Все эти мелочи Аким отмечал мимоходно. Он не отрывал, не мог оторвать глаз от белым экраном мерцающей в глуби пустого барака печки и видел картинки недавнего детства. Здесь, на этом берегу, от весны до зимы гоношился артельный народ, полковником гремел Киряга-деревяга, училась жизни и песням беловолосая Касьянка, варилась уха в бригадном котле, за длинным дощатым столом изо дня в день, из года в год властвовало артельное дело и слово, и за спинами взрослых, рабочих людей, точно в заветрии теплого барака, вырастали самодельные касьяшки и все другие дети. На белой печке, используемой вместо экрана, худой человек подкрадывался убивать собаку Белый Клык, и мать не выдержала: «Вы се жэ, музыки, смотрите?!» — закричала и бросилась отбивать собаку. Но мать, известное дело, дитем всегда была. Гульшой — ненец, взрослый мужик, охотник, приехал на оленях из-под Сопочной карги в гости, на печку-экран с ножом бросился, увидев медведя. А праздник — начало путины! Разве забудешь мать в морошковом платье, с голубой косынкой на плечах? Закрой глаза, и слышно, как, гремя половицами, сорванными с гвоздей, откаблучивает она, прикрывая рот косыночкой, а на косыночке порхают голуби, и то исчезает, то появляется слово «мир», и не надо ломать голову, что оно означает; мир — это артель, бригада, мир — это мать, которая, даже веселясь, не забывает о детях, блестящими глазами отыщет их, навалом лежащих на русской печке, подмигнет им, и хоть они малые, им тоже хочется скатиться с печи, затопать, запрыгать, забрякать половицами, кого-нибудь обнять, стиснуть, подбросить в небо — мир и труд — вечный праздник жизни!
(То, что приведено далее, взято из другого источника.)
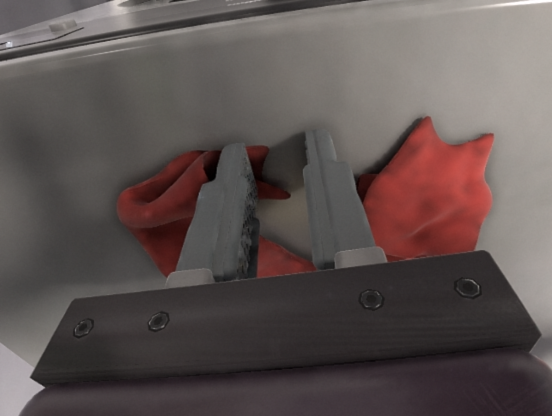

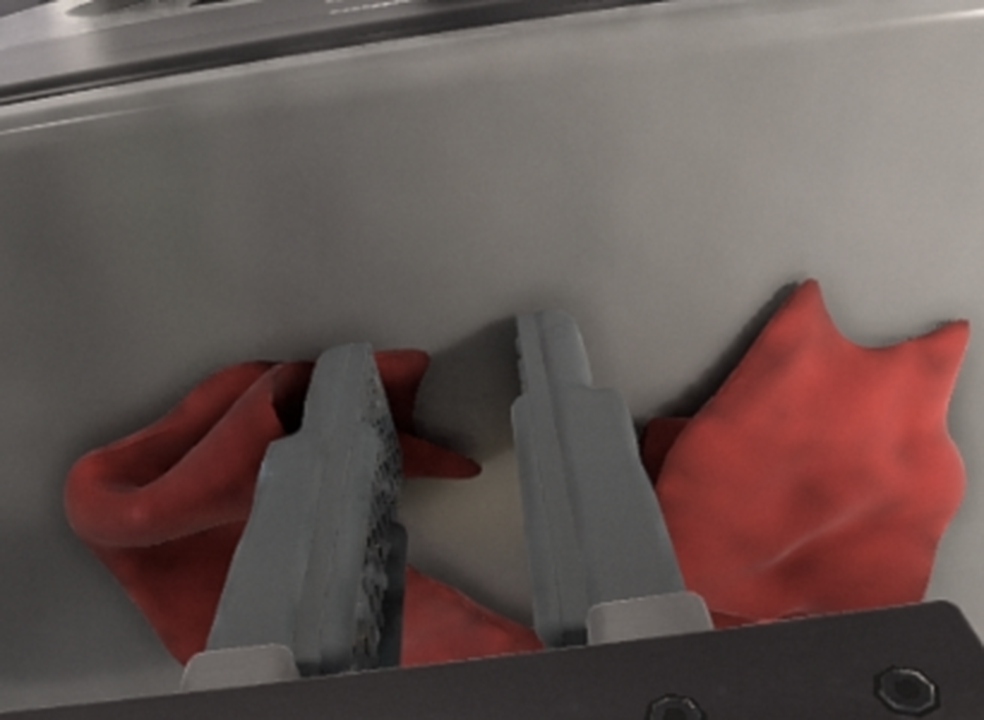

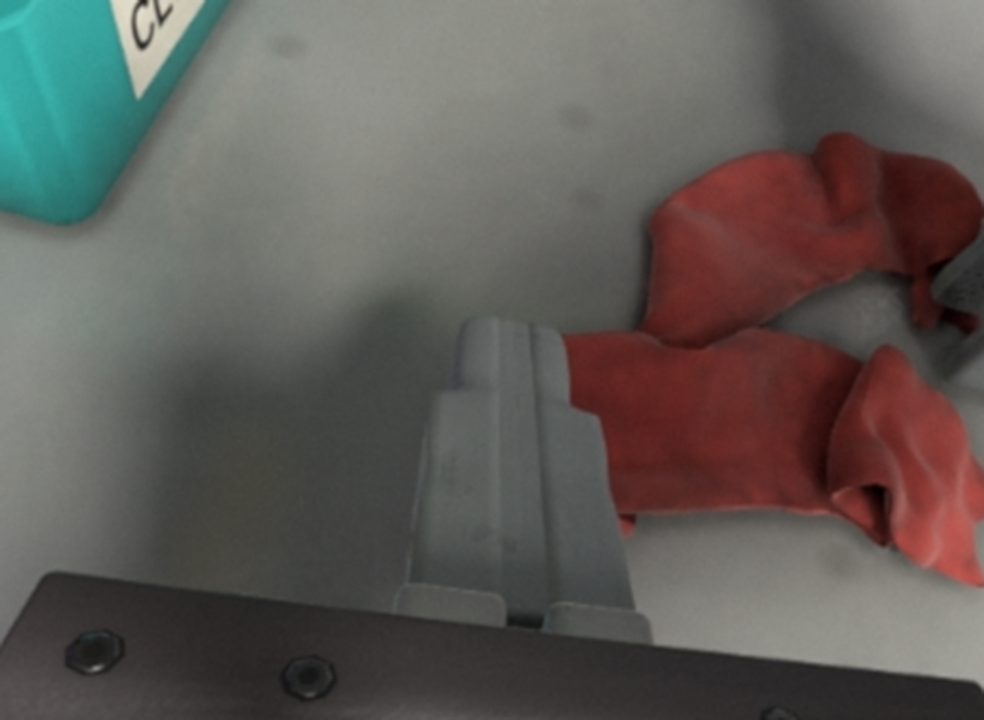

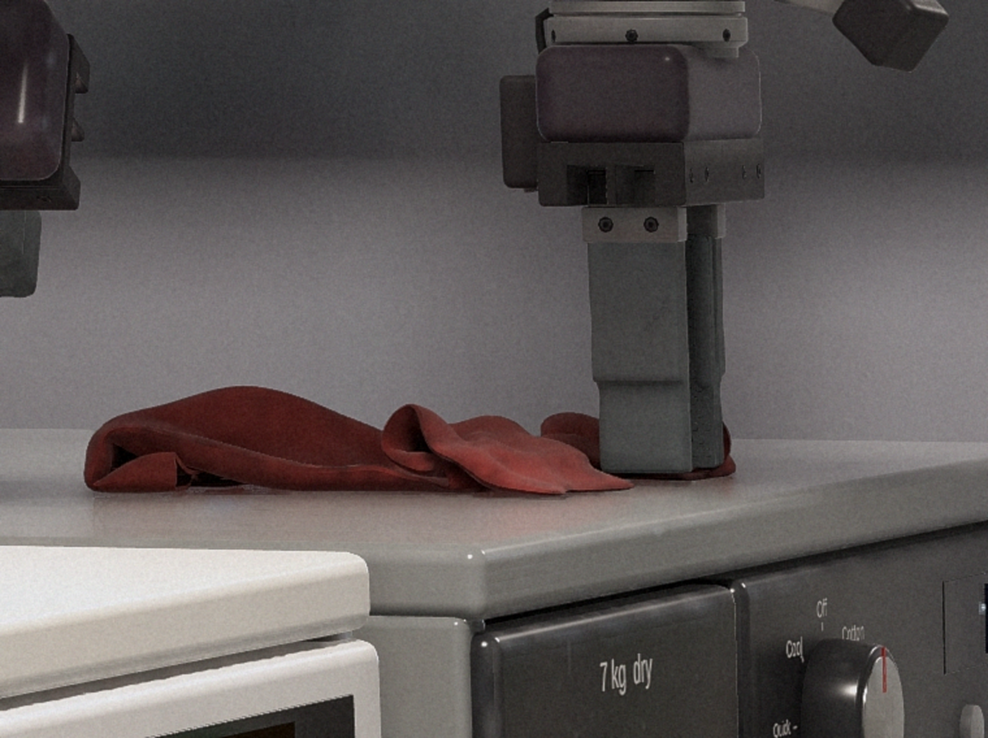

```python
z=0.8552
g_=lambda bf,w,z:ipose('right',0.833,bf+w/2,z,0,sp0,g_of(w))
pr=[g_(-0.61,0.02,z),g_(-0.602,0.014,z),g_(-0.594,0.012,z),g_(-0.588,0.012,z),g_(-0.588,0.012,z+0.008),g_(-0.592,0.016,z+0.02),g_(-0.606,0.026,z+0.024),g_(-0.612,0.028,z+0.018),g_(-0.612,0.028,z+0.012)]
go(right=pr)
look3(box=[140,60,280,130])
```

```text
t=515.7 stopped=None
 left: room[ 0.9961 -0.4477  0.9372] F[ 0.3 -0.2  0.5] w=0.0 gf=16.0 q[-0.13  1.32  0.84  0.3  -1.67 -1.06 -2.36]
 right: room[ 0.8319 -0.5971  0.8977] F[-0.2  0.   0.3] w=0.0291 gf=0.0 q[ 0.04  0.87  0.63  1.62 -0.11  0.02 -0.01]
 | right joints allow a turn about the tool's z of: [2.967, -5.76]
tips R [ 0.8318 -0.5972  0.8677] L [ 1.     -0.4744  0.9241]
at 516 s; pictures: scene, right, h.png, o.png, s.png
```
Аким не хоронил мать в землю и не мог похоронить ее в душе. Он потихоньку верил, что однажды пристанет к берегу колхозного поселка, а там, на камне, мать в морошковом платье, с больничным узелком в руке, — его дожидается. «Якимка ты, Якимка! — скажет, — се же ты так долго плаваш? Я уж прямо вся изождалась!» — и потому в ответ на предложение Парамона Парамоновича пристать в устье речки Боганиды, навестить станок — какая ни на есть родина, на кладбище, может, кого попроведать, задрожал губами и тонко, с провизгом закричал:

— Никто здесь не жил! Никто не похоронен! — и, звякая, сбежал по железным ступеням в машинное отделение, где он всегда хоронился, если смутно становилось на душе.